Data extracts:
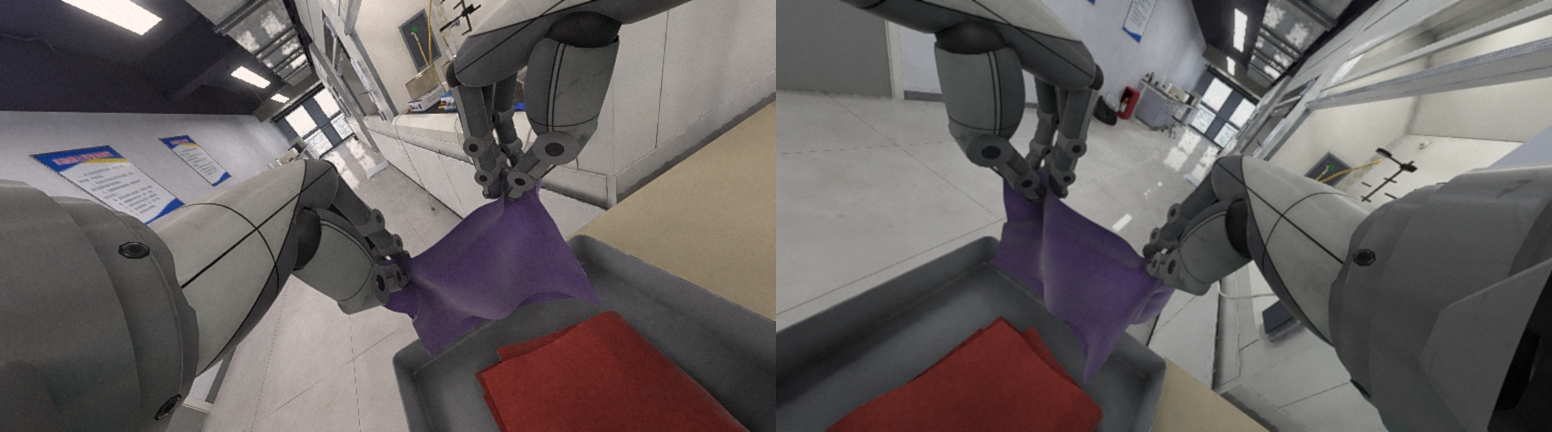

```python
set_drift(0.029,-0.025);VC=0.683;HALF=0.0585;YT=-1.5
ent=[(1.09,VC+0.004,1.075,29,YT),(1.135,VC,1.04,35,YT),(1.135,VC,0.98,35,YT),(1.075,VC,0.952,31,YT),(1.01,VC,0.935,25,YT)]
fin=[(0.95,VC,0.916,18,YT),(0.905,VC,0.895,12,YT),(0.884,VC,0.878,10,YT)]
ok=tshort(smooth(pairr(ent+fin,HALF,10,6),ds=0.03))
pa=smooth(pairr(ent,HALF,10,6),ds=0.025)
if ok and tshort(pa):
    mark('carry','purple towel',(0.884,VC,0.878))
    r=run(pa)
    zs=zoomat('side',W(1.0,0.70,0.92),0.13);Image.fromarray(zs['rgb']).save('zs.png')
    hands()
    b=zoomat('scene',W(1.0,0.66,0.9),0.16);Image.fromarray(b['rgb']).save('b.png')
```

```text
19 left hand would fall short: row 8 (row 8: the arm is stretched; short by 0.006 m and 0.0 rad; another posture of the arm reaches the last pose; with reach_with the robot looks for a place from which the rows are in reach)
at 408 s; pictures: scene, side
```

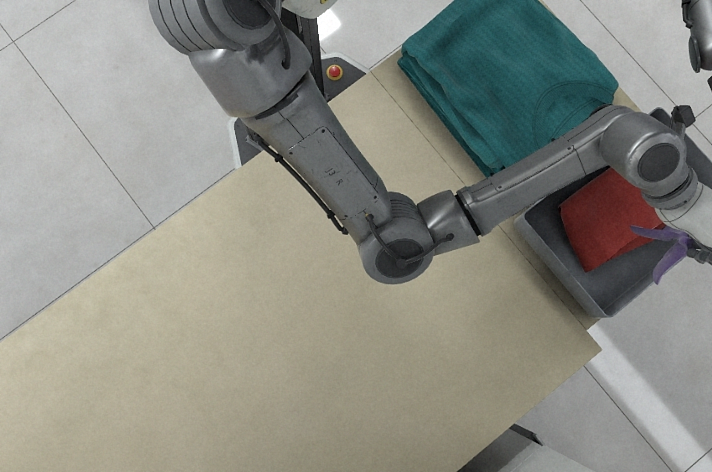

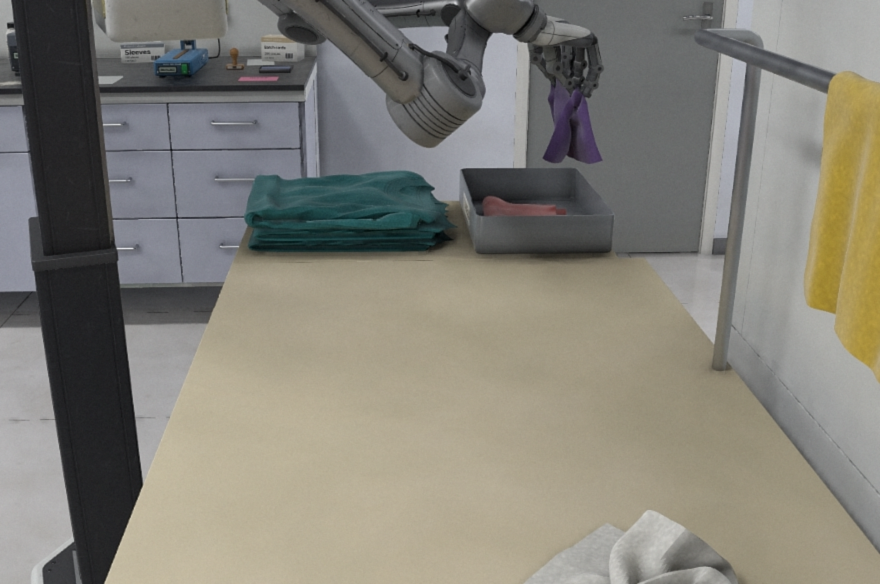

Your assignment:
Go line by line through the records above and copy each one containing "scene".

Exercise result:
    b=zoomat('scene',W(1.0,0.66,0.9),0.16);Image.fromarray(b['rgb']).save('b.png')
at 408 s; pictures: scene, side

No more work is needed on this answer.